For example, you might have had a friend in college who NEVER went out drinking with you on the weekend at your favourite local bar in Toronto. The reason for this was because he was constantly driving back to Thunder Bay every single weekend to visit his girlfriend, just so he could get laid. Well, his carbon cockprint would be enormous simply because of all the gas he used driving his car a total of 25-30 hours every weekend just so he could have sex with the same girl he used to have sex with in high school.

Of course, it’s not only men who are whipped and easily lured by their long term girlfriends. Some men are just really horny and desperate, without many options. So, when a girl they met online who lives in Winnipeg tells him she wants to suck his cock this weekend, you’d better believe that he’s going to be hopping on the next VIA train, purchasing a return ticket from Halifax. That man’s carbon cockprint would also be huge.

In fact, racking up a massive carbon cockprint in the early days of high school and college is so common, there are actually carbon cockprint parties now that are usually hosted by men in their 40’s or 50’s who like to brag to their co-workers about how stupid they were in college and talk about the lengths they would go just to get some tail.

In case you’re wondering, there is also a female equivalent to the Carbon Cockprint, and it usually goes by two names: either the Carbon Clitprint or the Carbon Cuntprint.

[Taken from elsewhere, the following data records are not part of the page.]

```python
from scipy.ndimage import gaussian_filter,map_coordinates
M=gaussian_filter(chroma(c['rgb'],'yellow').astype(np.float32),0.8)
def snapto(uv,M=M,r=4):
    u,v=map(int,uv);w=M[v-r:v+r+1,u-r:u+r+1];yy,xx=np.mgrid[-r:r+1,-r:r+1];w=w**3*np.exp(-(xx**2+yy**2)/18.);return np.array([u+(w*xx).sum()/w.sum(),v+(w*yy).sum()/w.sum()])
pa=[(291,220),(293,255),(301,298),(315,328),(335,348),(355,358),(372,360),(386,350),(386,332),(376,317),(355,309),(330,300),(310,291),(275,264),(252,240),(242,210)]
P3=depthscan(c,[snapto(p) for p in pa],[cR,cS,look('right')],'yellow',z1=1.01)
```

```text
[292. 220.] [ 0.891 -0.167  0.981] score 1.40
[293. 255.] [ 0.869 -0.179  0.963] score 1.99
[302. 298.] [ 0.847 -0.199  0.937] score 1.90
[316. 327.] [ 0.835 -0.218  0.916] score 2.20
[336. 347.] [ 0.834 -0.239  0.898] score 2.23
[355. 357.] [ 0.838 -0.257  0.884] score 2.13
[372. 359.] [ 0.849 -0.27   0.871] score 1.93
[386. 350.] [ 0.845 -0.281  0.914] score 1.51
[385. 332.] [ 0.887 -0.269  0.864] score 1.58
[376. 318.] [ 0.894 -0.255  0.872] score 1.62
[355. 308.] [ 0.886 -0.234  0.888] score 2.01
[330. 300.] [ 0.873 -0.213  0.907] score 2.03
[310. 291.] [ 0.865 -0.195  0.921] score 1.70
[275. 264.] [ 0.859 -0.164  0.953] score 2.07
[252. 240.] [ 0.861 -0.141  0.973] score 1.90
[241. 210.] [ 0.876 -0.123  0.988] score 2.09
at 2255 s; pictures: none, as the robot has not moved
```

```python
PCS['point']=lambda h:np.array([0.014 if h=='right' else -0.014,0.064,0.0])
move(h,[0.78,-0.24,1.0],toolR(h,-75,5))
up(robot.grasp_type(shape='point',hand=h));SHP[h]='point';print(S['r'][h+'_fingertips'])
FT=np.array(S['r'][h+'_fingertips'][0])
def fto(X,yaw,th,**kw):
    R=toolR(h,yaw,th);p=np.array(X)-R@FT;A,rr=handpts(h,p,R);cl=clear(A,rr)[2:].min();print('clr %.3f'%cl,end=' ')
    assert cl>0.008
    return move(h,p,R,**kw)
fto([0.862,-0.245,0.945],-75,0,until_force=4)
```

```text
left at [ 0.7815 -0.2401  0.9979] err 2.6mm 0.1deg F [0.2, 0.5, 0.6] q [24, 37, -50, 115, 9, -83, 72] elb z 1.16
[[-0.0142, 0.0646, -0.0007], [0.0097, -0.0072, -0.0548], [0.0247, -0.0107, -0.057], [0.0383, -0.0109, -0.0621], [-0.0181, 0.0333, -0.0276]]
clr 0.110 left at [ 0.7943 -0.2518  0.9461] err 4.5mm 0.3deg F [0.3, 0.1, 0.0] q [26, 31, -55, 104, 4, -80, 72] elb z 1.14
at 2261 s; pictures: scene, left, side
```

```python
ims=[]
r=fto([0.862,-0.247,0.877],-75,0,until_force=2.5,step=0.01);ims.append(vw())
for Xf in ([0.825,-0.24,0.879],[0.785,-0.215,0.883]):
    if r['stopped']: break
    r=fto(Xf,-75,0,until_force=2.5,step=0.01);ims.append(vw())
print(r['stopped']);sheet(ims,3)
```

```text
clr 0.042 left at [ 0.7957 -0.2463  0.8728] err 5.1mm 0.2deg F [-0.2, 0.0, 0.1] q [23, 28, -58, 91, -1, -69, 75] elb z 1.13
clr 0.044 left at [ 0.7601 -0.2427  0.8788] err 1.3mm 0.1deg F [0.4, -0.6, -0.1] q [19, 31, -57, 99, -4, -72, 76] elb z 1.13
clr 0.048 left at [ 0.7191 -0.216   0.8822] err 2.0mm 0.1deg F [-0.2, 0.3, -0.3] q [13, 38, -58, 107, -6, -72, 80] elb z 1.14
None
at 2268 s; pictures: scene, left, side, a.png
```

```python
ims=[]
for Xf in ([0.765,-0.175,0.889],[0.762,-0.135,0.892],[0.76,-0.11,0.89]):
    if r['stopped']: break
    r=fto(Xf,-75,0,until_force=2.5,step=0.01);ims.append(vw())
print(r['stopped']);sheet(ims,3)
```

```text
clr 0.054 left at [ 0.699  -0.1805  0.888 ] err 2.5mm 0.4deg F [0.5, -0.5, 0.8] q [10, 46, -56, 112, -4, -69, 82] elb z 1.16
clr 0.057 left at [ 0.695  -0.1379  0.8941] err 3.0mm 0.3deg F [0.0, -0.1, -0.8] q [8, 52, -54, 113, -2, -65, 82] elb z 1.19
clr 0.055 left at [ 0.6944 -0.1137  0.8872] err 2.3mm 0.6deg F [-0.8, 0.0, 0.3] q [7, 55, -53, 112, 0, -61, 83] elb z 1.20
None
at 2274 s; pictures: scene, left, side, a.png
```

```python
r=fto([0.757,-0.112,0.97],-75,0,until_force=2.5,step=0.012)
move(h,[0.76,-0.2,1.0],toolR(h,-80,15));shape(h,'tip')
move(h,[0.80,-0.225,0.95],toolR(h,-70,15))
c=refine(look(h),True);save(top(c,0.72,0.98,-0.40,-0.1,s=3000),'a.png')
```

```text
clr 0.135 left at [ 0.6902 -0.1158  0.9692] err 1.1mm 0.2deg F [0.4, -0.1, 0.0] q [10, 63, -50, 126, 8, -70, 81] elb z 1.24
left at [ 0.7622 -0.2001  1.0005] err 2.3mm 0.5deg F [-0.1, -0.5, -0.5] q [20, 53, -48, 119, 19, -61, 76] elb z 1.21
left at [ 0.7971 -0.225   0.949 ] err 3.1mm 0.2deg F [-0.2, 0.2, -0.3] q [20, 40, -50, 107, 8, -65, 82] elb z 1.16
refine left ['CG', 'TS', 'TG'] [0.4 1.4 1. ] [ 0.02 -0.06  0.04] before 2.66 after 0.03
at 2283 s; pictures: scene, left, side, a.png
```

For women, it is much more common to drastically increase your Carbon cuntprint over a guy that you’re in love with, rather than a man you simply want to sleep with. Women don’t even have to leave their own house to get laid, now that we have the internet and social networking sites like “Fuckbook.” There’s no way a hot girl is going to hop on a plane, spend 2000 dollars on a last minute flight across the country, and then rent a car and drive another 4 hours from the airport just to have sex. They will, however, do it for a relationship, as sitcoms like “Friends” has taught us many years ago.

1. Men these days have much larger Carbon Cockprints today than their ancestors did 150 years ago. Even if you traveled for five days straight to get a piece of tail, the amount of Methane produced by a horses ass is fairly minimal.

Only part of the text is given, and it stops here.